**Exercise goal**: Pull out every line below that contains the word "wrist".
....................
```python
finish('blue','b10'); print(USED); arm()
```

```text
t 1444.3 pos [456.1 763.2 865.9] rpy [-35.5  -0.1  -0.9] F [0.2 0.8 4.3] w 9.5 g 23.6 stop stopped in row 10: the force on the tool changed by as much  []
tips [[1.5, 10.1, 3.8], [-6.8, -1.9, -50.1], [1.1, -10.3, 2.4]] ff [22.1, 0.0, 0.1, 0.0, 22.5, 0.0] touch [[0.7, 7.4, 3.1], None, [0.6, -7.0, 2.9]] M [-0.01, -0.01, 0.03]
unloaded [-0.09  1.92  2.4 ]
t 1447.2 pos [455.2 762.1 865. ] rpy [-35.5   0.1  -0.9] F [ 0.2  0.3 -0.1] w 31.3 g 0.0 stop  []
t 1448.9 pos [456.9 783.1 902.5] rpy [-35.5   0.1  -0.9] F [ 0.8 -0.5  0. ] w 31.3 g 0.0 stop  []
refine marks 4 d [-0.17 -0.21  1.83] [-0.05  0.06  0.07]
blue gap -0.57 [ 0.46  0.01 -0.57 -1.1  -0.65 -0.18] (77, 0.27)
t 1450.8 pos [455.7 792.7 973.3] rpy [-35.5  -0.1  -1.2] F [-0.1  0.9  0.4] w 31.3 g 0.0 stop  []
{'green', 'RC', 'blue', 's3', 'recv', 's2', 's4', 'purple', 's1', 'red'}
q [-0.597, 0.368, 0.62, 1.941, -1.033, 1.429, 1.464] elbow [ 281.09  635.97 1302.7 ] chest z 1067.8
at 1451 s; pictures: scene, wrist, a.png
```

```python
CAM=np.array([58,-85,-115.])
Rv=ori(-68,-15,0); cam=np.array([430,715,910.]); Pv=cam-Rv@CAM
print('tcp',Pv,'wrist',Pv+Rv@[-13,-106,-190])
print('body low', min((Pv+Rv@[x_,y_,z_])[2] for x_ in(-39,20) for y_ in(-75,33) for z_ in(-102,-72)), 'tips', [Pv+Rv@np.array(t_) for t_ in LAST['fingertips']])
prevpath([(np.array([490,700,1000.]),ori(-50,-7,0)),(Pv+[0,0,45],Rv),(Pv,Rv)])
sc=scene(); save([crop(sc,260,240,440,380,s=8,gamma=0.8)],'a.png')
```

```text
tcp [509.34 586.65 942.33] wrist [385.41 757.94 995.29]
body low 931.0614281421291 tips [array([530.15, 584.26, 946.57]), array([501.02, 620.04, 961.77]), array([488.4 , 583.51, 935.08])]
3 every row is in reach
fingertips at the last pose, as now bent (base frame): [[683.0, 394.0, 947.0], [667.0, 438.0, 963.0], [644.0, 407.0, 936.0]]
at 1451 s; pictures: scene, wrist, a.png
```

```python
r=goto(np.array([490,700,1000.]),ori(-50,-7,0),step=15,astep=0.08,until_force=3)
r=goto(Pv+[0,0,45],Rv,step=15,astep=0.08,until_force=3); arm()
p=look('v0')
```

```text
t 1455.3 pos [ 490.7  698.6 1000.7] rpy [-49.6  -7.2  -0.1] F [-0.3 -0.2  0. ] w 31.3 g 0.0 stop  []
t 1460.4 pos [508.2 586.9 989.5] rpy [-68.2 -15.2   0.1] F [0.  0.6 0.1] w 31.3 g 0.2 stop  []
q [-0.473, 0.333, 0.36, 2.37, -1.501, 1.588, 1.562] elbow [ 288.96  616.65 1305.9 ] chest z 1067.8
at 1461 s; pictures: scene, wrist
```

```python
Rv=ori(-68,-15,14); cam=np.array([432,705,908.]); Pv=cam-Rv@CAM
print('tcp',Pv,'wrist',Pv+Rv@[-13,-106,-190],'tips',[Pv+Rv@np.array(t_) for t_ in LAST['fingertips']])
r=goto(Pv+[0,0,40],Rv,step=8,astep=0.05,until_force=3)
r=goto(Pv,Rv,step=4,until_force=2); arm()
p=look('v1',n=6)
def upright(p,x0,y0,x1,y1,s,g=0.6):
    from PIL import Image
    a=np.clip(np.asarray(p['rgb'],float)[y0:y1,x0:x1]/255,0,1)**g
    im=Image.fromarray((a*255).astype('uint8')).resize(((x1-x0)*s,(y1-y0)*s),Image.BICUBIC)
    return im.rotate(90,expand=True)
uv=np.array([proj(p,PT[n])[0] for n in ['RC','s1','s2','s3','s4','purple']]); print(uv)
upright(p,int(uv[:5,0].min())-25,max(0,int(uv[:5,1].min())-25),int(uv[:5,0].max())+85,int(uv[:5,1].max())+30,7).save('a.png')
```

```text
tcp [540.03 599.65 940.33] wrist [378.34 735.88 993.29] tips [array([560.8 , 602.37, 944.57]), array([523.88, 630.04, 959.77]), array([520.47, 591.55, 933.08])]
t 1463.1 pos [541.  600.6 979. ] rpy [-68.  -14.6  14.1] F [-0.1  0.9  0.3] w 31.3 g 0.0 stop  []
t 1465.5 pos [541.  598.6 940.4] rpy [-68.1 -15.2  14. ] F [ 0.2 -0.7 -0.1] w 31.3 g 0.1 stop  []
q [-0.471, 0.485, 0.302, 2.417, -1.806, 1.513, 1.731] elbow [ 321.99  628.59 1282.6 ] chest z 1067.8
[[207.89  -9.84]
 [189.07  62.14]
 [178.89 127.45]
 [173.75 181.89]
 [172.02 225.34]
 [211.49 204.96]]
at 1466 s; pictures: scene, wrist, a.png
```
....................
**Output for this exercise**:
at 1451 s; pictures: scene, wrist, a.png
print('tcp',Pv,'wrist',Pv+Rv@[-13,-106,-190])
tcp [509.34 586.65 942.33] wrist [385.41 757.94 995.29]
at 1451 s; pictures: scene, wrist, a.png
at 1461 s; pictures: scene, wrist
print('tcp',Pv,'wrist',Pv+Rv@[-13,-106,-190],'tips',[Pv+Rv@np.array(t_) for t_ in LAST['fingertips']])
tcp [540.03 599.65 940.33] wrist [378.34 735.88 993.29] tips [array([560.8 , 602.37, 944.57]), array([523.88, 630.04, 959.77]), array([520.47, 591.55, 933.08])]
at 1466 s; pictures: scene, wrist, a.png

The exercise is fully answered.